第八十話 タック

少しづつ舵を切って上らせ、セールに裏風が入ったらシートを完全にリリース。一挙に舵を切ってしまうと今度は新しい側のシートを引き込む時、ウィンチで巻き込むのに一苦労かもしれません。それで、まだ風をはらまない状況である程度引いてこれると楽です。場合によっては、舵をその引き込みに合わせて一時停止させても良いと思います。すると、うまくすればウィンチで最後ちょいちょいで完了する。何度もやって、タイミングを掴む。うまくなると、実に楽にタックはできます。大きなジェノアを持ったヨットですと、ちょっとセール移動距離が長いので、できるだけスムースに、ステイなどで引っかからないように練習して下さい。

タック後はスピードが落ちます。艇速を得る為に一旦角度を落として、スピードが出て再び上る。波がある時など、波で叩かれるようなタイミングは避ける。微風時は舵を大きくきると抵抗ですからスピードが落ちるので、小さくゆっくりきる。シートを引いて、ウェザーをつけてヨットが自然に登るのにまかせて、それから舵切って、タックする。強風時、微風時、波がある時など、いろんな状況がありますので、どこまでやるかは自分次第ですが、いろいろ学んで解ってくると面白いし、解ればうまくなるので、レースじゃないからとも言えますが、面白がってやっても良いんじゃないかと思います。

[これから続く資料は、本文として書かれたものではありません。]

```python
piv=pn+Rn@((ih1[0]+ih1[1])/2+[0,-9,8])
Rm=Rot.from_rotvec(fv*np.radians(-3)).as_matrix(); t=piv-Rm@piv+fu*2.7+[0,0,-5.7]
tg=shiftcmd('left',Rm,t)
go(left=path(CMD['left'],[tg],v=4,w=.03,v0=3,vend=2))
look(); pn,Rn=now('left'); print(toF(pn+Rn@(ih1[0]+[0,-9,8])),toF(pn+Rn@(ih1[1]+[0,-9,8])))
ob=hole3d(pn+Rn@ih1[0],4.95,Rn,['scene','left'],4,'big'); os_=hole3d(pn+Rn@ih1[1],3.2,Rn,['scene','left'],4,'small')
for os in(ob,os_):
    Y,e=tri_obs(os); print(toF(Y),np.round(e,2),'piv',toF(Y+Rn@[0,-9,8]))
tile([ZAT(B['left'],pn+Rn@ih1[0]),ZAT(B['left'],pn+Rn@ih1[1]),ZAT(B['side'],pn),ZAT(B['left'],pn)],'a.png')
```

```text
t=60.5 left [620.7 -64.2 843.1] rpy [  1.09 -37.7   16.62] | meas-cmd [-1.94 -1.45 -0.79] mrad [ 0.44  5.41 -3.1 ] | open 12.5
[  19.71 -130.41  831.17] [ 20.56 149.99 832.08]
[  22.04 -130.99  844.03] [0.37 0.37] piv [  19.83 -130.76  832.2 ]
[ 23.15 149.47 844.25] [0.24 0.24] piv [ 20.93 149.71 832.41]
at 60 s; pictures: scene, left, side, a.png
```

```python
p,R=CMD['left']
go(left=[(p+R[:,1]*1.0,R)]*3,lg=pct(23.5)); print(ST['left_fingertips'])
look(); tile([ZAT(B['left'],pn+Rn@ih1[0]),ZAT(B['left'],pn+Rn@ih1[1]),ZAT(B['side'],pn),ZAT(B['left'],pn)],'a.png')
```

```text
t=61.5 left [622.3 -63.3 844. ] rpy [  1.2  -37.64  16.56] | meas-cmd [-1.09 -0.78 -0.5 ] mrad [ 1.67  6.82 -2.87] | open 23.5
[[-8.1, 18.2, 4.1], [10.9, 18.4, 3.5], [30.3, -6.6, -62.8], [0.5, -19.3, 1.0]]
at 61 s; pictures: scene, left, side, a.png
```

ショートコースのセーリングではタック回数が多くなるので、いかに楽にスムースにやれるようにしておく事は大切です。でないと、タックするのが面倒くさいものになります。風下のシートのリリースのタイミング、リリースしたシートがどこかにひっかからないように、シートのねじれなどもとっておくとか、セールの結び目が大きいとステイにひっかかる事もありますので、できるだけ小さく、1本の長いシートを中央をクリューに通して、2本のエンドをこのクリューに通した輪に通すと小さくなる。その他、テーピングしておくとか、いろいろあると思いますが、工夫されたら良いと思います。

小さなジブというのはセールエリアが小さくなるので避けられるケースが多いのですが、考えようによっては面白いセーリングになるかもしれません。タックはより簡単ですし、場合によっては、舵を持ったままシートをウィンチにひと巻き程度して、もう一方の片手で持つ。風に合わせながら、舵の操作とシートの操作を同時に行う。結構面白いもんです。シートを一旦固定したい時、できれば、ウィンチのセルフテーリングでは無くて、カムクリートのようなワンタッチで固定できるようなのがあれば、今度また使う時にさっと取れるとも考えた事があります。

また、大きなメインセール、小さなジブならいっそのことセルフタッキングジブにして、タッキングをもっと楽にして、その代わりメインを中心に細かくトリミングをしてみるといのも良いと思います。ただ、セルフタッキングは上りは良いのですが、開く時、シートのリード位置が前過ぎてしまいます。以前は別にもう1本づつ左右にシートを取り、通常のリードブロックから引いたりした事があります。これはこれで良いのですが、シートの本数も増えるので、まだ試したわけでは無いのですが、セルフタッキング用のジブブームというのがあって、これは良さそうです。このブームの秘密は微風時、このブームは外に出る力が働くように造られています。つまり、シートを引いて、船体の中央を越えたらブームは風が無くても外に一杯出るようにできてます。ですから、微風時でも充分開いてくれます。角度はシートを引いて決める事になります。強風の時は風が持っていってくれますね。

セールエリアも大切ですが、最も大切な事は気軽にセーリングを堪能できる事ですから、大きなジェノアも良いですが、小さなセールにする事によって、もっと気軽になれるとしたら、それも良いと思います。それにリーフする必要性が減少しますね。最初から小さいんですから。残念ながら、今あるジェノアをファーラーで100%ぐらいまで巻いて、その時だけセルフタッキングにするというような事はできません。巻いた時のクリューの位置が高すぎます。

上りはともかく、ジェノアは横からの風ぐらいまでは何とか使えますが、それより後ろになりますと、ジェノアはうまく開いてくれない。そこでスピンとかジェネカーの登場となりますが、もしそれらを展開しないのなら、ジブブームを使った小さなセールなら開けるので、ダウンウィンドではこちらの方が速いという事もある。つまり、上りから下りまでのトータルで考えると、必ずしもジェノアの方が速いとは言えないかもしれません。

とにかく、上りのセーリング、タックをスムースに遊んで頂きたいと思います。
こんな事を書くのは今更という感もありますが、もう一度、学んで、ドライブ感を取り戻してほしいと思います。車もバイクも自転車も動力がある。でも、ヨットは風なんですから、それは難しいに決まってます。という事は学んだ者だけが味わえる世界があるという事です。